Banks may soon be a thing of the past, as technology-driven finance solutions (services that manage, invest, and even create new forms of currency) are gaining popularity among U.S. consumers.

More than half (53 percent) of Americans are considering jumping ship to financial tech providers, according to a new study from TransferWise, a peer-to-peer money transfer service. 

55 percent considered them to be just as or more secure than banks. Specifically, 9 percent planned to adopt automated service for mortgages, 11 percent for loans, and 6 percent for wealth management, the data from TransferWise showed.

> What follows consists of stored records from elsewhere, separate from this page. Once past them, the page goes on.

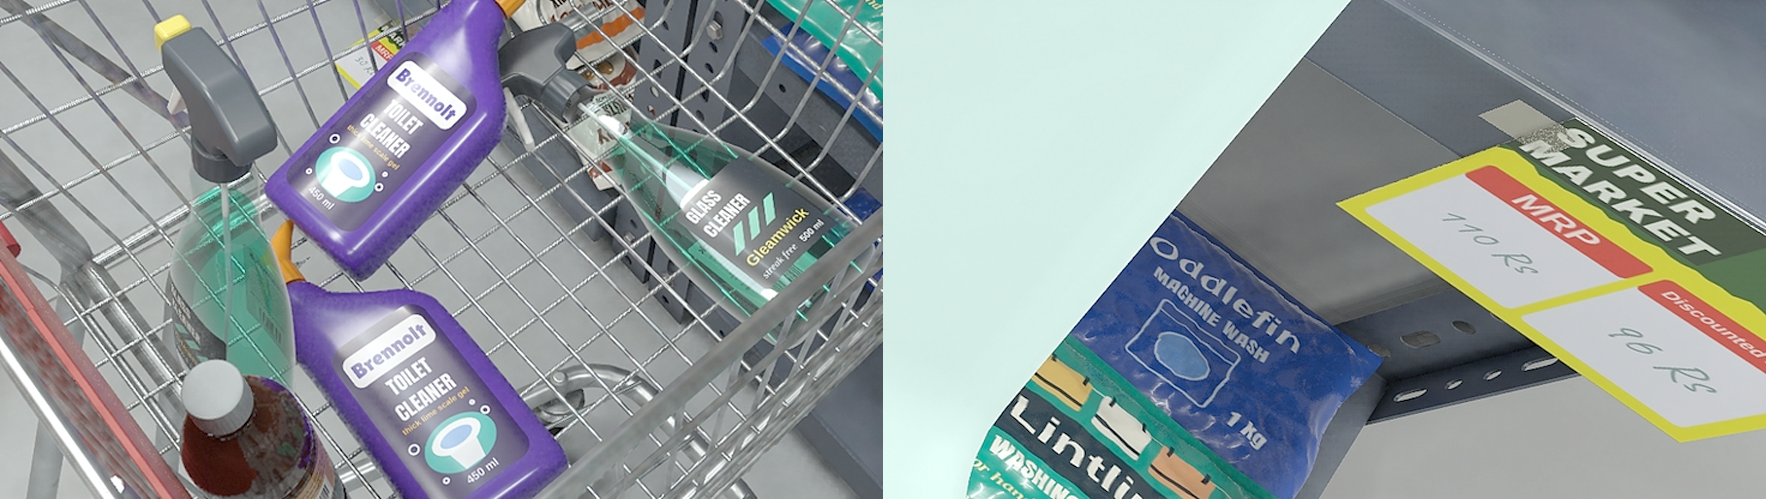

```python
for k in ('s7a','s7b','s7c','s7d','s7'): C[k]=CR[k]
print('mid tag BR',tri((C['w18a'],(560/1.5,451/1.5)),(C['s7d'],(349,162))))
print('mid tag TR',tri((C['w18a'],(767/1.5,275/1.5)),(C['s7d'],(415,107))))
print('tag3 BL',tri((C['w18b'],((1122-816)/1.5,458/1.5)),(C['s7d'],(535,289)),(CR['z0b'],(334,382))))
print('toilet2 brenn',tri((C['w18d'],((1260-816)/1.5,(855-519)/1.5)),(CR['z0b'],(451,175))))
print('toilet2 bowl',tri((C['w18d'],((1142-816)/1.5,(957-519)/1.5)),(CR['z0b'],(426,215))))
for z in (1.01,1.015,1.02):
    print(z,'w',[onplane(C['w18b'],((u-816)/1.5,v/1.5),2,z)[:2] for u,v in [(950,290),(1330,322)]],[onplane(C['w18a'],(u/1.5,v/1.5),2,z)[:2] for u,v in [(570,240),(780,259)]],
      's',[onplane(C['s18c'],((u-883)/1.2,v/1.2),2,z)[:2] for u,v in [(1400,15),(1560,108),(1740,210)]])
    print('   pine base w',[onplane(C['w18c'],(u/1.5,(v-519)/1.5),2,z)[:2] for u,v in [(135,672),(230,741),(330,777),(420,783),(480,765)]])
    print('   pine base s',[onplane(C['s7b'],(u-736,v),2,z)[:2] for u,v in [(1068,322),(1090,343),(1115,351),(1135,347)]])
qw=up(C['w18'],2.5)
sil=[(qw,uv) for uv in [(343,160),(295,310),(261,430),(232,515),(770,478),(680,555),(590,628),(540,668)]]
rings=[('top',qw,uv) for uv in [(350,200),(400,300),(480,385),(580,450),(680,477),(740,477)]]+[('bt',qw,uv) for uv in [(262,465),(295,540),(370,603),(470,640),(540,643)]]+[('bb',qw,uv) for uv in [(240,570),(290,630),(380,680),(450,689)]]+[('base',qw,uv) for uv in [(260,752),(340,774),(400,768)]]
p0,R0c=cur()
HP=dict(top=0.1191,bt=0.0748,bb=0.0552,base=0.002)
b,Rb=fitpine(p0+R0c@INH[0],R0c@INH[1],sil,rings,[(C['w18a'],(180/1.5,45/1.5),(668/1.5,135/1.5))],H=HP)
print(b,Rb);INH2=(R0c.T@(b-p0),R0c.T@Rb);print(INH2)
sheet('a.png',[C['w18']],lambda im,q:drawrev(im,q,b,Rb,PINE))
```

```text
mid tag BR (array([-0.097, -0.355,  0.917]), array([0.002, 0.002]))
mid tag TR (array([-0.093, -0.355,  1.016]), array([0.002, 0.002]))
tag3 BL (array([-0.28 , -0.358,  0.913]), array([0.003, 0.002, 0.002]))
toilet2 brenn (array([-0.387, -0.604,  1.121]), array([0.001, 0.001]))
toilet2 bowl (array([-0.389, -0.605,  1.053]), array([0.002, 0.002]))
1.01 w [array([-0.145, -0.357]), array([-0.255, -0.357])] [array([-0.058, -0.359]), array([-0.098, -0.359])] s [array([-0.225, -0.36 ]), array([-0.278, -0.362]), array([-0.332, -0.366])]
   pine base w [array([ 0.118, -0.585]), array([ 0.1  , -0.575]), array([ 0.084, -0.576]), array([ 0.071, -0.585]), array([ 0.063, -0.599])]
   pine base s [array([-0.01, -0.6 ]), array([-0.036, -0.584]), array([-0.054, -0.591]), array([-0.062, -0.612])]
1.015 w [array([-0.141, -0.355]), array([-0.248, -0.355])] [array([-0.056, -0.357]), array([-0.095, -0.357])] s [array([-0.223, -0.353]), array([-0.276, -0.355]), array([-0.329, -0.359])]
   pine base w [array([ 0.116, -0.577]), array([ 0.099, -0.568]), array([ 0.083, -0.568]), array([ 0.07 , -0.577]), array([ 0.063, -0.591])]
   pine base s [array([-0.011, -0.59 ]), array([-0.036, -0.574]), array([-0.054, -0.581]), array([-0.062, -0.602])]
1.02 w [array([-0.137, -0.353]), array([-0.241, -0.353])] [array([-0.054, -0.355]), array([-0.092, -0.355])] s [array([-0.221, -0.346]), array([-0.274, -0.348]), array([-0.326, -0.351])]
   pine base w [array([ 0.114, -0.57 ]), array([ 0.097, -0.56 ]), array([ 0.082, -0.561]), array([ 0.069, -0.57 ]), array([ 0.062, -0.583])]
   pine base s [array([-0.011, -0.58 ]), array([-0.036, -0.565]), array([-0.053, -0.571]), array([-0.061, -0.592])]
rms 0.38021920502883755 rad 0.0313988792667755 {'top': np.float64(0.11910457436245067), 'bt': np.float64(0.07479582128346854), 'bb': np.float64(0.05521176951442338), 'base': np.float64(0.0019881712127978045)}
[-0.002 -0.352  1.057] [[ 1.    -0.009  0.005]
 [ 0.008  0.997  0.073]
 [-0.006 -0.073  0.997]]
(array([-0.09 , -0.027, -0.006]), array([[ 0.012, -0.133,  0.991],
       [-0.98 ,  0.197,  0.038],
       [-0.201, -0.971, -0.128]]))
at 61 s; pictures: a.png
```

The London, U.K.-based company has raised $91 million in venture capital funding, from such A-list investors as Andreessen Horowitz and Richard Branson, for a $1 billion valuation. TransferWise expanded into the U.S. one year ago. The startup considers this to be its most promising market.  

The study surveyed 9,230 adults (about 1,000 of whom were from the U.S.), and over 2,000 from the U.K. TransferWise gathered data from its own customers, as well as from YouGov consumer research.

"In five years' time, some parts of the sector will be almost universally controlled by non-banks. Other parts will be a mix. The most important result will be the true democratization of finance," said TransferWise's co-founder and CEO, Taavet Hinrikus. 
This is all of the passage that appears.